Shaare Zedek Medical Center

Status

Completed

Conditions

Osteoporotic Fracture

Treatments

Procedure: Letter Group
Procedure: Intervention Group

Study type

Interventional

Funder types

Other

Identifiers

NCT02239523
201497CTIL

Details and patient eligibility

About

Patients who present with fragility fractures are consistently under-evaluated and under-treated for underlying osteoporosis. This point of care represents a lost opportunity to prevent future fractures. The medical field treats the fracture as if the fall is the problem, but bone quality is the real problem. Studies have consistently shown that the recommendations of the International Osteoporosis Foundation and World Health Organization are not being followed.

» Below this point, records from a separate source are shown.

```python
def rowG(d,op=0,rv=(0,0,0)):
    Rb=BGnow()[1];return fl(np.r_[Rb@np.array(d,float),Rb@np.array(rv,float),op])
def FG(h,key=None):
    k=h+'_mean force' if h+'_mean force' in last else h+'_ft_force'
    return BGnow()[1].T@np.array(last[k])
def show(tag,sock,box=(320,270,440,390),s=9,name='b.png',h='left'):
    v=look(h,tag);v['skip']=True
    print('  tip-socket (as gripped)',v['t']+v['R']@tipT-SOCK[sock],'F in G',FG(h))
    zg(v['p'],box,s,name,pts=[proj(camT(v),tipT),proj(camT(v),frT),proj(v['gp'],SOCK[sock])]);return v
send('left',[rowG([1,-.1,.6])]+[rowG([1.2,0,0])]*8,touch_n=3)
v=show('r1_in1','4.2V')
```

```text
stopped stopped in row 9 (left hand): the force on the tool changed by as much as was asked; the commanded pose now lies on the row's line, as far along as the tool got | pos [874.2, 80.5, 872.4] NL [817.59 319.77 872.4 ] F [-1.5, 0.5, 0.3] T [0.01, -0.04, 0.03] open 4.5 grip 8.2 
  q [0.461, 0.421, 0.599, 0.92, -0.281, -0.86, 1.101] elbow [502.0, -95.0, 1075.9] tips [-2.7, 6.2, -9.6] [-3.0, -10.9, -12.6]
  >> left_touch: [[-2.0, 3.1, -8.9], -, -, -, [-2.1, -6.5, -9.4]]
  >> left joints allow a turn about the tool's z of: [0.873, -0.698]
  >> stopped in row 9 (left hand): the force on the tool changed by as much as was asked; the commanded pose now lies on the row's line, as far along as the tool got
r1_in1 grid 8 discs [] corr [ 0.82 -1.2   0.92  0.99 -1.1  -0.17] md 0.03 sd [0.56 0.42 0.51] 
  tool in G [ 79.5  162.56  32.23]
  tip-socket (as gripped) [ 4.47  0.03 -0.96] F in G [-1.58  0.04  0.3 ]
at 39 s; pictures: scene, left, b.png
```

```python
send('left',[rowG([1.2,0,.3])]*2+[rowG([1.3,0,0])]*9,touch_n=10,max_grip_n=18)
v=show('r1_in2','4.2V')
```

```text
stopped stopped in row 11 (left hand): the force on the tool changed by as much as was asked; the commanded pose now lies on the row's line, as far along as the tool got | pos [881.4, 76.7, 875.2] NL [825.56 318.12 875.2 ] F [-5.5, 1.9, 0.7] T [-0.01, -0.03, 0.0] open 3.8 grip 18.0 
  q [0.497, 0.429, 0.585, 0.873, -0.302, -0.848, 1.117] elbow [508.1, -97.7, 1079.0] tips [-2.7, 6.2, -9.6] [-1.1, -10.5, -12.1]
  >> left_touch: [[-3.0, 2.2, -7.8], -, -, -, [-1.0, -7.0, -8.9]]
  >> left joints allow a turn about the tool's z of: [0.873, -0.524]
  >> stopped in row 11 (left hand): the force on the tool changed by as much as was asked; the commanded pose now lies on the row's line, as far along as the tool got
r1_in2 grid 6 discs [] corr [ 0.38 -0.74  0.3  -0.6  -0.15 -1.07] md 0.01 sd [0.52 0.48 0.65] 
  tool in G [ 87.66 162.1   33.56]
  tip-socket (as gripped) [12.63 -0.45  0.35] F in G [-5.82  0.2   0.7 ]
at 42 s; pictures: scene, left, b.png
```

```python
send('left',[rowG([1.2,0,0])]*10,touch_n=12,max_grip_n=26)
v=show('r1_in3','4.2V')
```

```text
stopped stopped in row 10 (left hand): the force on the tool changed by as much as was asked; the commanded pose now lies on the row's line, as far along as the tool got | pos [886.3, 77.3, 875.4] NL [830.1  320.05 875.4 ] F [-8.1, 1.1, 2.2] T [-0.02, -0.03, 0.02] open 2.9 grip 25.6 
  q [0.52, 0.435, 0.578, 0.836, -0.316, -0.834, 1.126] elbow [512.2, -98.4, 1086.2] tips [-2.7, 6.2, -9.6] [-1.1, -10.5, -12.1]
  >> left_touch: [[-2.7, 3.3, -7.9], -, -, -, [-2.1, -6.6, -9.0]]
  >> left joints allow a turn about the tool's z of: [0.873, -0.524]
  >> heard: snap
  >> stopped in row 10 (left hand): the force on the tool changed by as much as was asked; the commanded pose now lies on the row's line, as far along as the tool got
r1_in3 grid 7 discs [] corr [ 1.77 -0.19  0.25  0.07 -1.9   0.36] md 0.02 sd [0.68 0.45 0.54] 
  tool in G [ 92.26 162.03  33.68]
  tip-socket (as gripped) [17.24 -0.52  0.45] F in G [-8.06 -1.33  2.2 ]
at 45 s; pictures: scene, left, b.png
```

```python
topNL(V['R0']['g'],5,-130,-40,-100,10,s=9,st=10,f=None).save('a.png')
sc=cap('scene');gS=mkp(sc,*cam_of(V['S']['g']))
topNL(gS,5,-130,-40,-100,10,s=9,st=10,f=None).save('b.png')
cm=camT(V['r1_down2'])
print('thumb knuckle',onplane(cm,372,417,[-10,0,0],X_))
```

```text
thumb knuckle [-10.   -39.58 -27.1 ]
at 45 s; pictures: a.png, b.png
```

Orthopedics treats the patients for their fractures and primary care physicians focus on general health but no one is taking responsibility for bone health. Strategies to convince primary care to assume care have not succeeded. On the other hand, strategies where orthopedics takes some responsibility have shown success. This prospective 2-arm study will evaluate the success of effort by an academic orthopedic department in osteoporosis evaluation and treatment. We hypothesize that with greater effort by the orthopedic department, the better the adherence to standards of care. A cost benefit analysis will be made in parallel.

Full description

Patients who present to the orthopedic department in a level I trauma center will be prospectively randomized into one of two groups:

Letter Group: At time of discharge, patients will be sent home with a discharge letter that includes standard recommendations for evaluation and treatment. They will be asked to give the letter to their primary care physician.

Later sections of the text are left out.